Letting Go

Back in July 2011, I was close to the edge of my emotions, finding it hard to keep everything locked in that I had done for the few years before. On Friday 1st July 2011 I realised I couldn’t cope alone; I’d tried really hard that week to be more relaxed and smiley and for most of the time, it had worked but following a SENCO meet at our sons new Junior School, it hit me that I’d had to kick myself into my own transition. I was trying not to cry, I had to back off from the 1-1 contact with his teacher and try to let him get himself out of school without my getting the daily catch-up that I had grown accustomed to. It was almost like the feeling of the last day of term.. it was horrible and I didn’t know why I was so emotional. I’d coped through the months of assessments, the diagnosis, the fighting and many times I’d wanted to cry but couldn’t and yet that week whilst trying to cope with support from forums, I had tears rolling down my cheeks while I explained my feelings of letting go.
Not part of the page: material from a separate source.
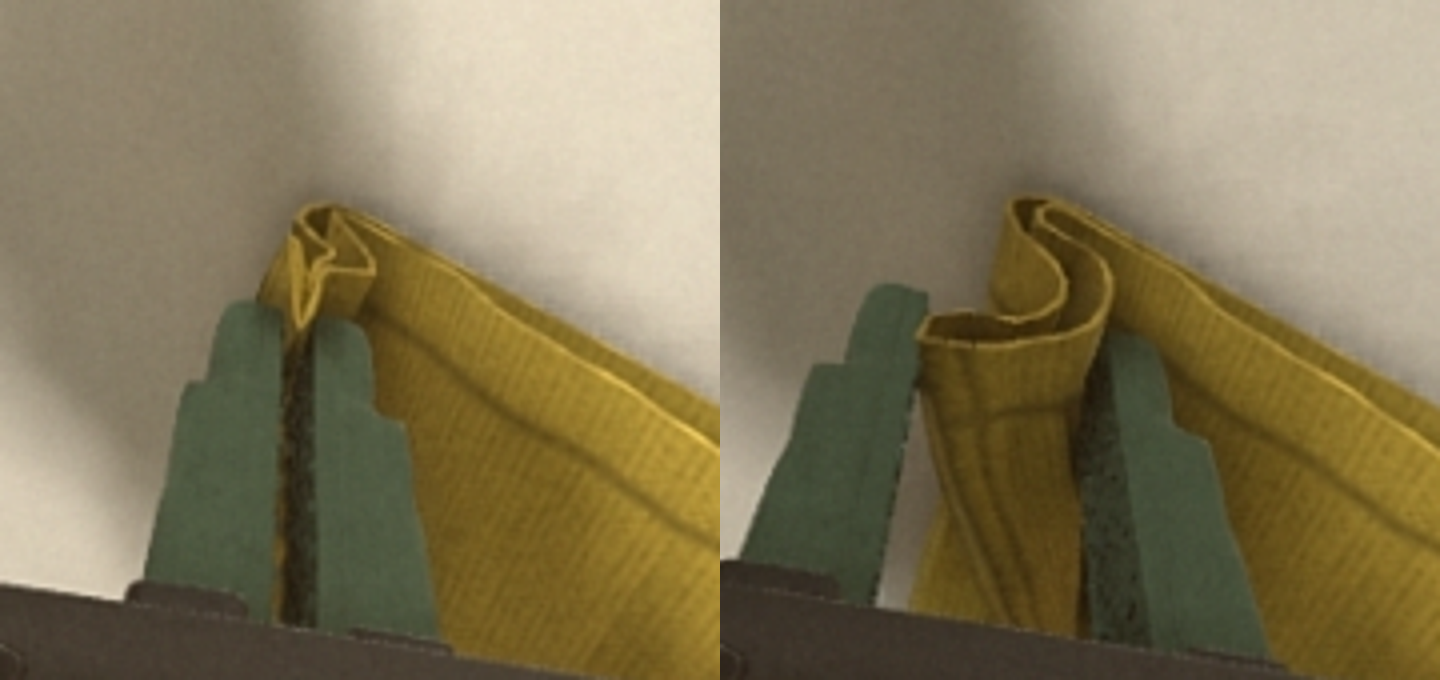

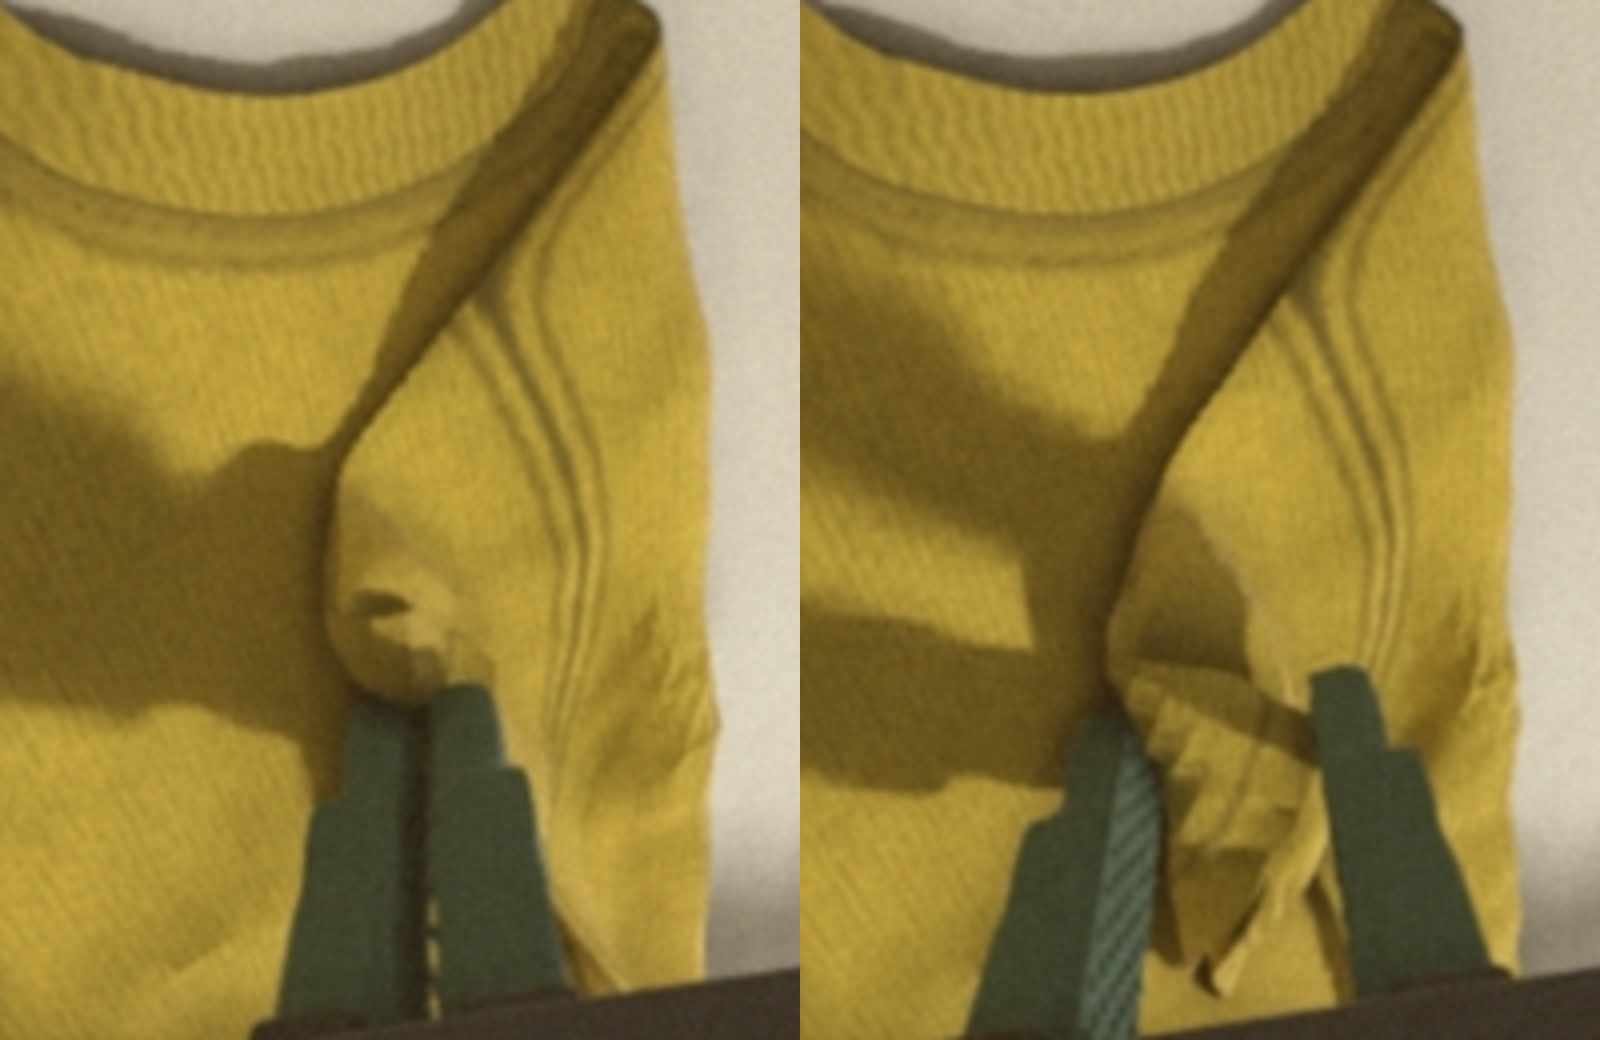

I felt like such a dip!

Our sons Infant teacher, SENCO and TA/LSA had been brilliant in their support for him and me and it was now hitting me hard that I was going to lose them all for a school that promoted (promotes) independence yet they had the impression that the Infants were mothering the children, wrapping them in cotton wool and making any problems they had, seem worse than they were. They outright stated that all the children grow up so fast during the holidays and there would be absolutely no problems for the children but more over, our son would be fine and follow the children as the others do! My interaction with the teachers and SENCO would be minimal and finding out the days events would be impossible.

I knew that I should have let all the emotion out, but I really didn’t get any opportunity. On the Saturday while sitting in bed I was reading replies to my post on the forum and I almost cried reading them; while typing my replies, my eyes were filling up but I didn’t have a quiet place to go that wouldn’t mean the children or my husband wouldn’t see. Non of our doors get closed or locked and they would have known if something was up if I had.

What made it harder is that I knew I wouldn’t get the same feedback or such close support that I’d had over that past year. They had been amazing and a deep part of our life.
We were going from daily 1:1 contact and updates, popping into class for a chat or SENCO update straight into no contact and a home-school diary that I knew would fail miserably. I had no confidence in the new SENCO (and yes I had met and spoken to them; it was not confidence filling – if anything, I was now on the defence ready).
I didn’t know at what part was making me so emotional: the thought that I’d be losing great people or that I’d be losing that comfort/support or maybe it was both!
I’d been through so much that year but I’d held it together pretty much throughout but that transition was rocking me.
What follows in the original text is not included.